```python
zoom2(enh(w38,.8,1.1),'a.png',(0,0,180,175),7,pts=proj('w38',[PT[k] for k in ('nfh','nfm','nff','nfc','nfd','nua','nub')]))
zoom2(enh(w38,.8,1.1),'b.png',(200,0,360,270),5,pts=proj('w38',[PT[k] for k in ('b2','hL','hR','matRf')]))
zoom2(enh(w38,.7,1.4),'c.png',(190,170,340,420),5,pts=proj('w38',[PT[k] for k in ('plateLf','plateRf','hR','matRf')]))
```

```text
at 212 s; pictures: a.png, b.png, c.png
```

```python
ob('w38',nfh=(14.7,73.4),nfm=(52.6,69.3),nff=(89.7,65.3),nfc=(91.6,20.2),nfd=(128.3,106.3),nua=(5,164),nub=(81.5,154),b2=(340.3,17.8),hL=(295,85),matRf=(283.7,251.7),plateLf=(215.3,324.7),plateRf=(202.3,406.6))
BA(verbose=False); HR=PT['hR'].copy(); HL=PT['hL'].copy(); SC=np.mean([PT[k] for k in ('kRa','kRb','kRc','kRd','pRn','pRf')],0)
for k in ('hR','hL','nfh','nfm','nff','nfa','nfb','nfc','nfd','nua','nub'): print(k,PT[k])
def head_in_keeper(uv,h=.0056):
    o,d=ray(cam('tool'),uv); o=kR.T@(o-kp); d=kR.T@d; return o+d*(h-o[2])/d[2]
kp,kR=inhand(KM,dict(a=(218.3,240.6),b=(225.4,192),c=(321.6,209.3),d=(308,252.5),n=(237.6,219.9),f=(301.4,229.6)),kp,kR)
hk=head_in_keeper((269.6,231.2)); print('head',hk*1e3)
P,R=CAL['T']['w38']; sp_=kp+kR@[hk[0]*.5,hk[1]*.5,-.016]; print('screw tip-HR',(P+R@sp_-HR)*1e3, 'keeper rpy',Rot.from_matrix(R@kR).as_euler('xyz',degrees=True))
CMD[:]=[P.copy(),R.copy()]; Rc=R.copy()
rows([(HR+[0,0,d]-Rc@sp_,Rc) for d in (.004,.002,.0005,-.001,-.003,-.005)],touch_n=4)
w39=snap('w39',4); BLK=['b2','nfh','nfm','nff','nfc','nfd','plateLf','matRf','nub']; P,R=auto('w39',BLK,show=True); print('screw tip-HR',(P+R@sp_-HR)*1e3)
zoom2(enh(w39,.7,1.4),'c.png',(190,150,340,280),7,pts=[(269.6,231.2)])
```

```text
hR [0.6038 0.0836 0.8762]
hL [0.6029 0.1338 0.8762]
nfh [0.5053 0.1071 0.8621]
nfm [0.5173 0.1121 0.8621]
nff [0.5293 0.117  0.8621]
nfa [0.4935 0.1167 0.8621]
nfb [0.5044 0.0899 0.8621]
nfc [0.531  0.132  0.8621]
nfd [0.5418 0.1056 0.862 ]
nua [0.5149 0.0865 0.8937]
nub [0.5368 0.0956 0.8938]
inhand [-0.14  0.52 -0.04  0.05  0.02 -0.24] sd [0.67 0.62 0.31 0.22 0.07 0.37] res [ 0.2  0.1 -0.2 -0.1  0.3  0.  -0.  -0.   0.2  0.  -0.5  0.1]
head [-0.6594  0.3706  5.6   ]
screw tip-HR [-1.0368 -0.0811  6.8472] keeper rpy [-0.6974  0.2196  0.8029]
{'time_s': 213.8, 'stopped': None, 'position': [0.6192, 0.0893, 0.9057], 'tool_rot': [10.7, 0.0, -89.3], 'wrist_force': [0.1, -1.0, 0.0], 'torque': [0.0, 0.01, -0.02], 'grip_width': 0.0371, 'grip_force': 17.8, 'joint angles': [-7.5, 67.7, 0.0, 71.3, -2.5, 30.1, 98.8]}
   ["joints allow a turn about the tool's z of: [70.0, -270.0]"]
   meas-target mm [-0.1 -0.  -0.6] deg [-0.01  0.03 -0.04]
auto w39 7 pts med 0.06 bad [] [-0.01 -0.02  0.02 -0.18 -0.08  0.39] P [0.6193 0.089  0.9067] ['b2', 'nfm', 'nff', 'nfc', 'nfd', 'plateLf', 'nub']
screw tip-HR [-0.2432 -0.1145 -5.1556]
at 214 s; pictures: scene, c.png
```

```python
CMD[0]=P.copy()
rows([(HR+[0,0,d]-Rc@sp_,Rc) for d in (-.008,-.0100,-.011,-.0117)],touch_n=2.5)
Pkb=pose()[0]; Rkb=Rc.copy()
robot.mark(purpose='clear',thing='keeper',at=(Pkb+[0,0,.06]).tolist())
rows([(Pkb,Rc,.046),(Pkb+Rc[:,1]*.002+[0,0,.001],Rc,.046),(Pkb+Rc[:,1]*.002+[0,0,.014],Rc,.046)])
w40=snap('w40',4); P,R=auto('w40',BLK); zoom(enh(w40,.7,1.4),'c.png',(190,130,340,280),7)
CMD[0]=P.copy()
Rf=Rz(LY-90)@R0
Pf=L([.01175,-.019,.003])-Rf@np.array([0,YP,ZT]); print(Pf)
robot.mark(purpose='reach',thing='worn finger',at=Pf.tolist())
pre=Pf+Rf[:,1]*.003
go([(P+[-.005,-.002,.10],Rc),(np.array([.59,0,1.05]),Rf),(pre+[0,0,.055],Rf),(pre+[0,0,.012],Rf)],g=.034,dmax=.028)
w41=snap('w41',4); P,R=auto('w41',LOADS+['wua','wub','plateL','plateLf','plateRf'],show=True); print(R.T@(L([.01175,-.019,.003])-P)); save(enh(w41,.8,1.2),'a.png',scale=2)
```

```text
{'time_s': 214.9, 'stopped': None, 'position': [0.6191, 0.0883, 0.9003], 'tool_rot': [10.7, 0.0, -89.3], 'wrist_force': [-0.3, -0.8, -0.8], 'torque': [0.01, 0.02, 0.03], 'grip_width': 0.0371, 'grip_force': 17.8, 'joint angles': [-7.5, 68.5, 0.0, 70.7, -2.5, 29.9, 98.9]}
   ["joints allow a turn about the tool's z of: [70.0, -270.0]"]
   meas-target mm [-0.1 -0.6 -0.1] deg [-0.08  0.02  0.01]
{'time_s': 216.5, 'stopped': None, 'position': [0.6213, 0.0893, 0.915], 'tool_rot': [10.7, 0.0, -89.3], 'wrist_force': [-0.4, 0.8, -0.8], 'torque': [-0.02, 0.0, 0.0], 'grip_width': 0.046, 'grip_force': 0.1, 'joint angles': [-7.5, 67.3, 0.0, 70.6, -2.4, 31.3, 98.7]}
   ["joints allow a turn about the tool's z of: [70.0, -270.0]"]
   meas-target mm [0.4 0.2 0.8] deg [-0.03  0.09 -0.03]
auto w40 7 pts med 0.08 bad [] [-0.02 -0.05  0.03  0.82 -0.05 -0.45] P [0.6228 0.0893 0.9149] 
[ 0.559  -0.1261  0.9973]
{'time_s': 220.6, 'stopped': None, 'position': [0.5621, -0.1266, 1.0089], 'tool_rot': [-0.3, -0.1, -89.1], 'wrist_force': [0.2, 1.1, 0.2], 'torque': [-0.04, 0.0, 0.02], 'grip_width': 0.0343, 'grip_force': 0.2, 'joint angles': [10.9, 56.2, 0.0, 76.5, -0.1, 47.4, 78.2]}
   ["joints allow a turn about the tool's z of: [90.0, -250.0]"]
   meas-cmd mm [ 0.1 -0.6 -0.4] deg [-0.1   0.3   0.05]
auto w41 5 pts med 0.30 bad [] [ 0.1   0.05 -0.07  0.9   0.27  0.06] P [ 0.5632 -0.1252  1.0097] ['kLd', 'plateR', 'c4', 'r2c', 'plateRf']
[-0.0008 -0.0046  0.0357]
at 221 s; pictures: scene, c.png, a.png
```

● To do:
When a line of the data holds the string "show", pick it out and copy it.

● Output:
w39=snap('w39',4); BLK=['b2','nfh','nfm','nff','nfc','nfd','plateLf','matRf','nub']; P,R=auto('w39',BLK,show=True); print('screw tip-HR',(P+R@sp_-HR)*1e3)
w41=snap('w41',4); P,R=auto('w41',LOADS+['wua','wub','plateL','plateLf','plateRf'],show=True); print(R.T@(L([.01175,-.019,.003])-P)); save(enh(w41,.8,1.2),'a.png',scale=2)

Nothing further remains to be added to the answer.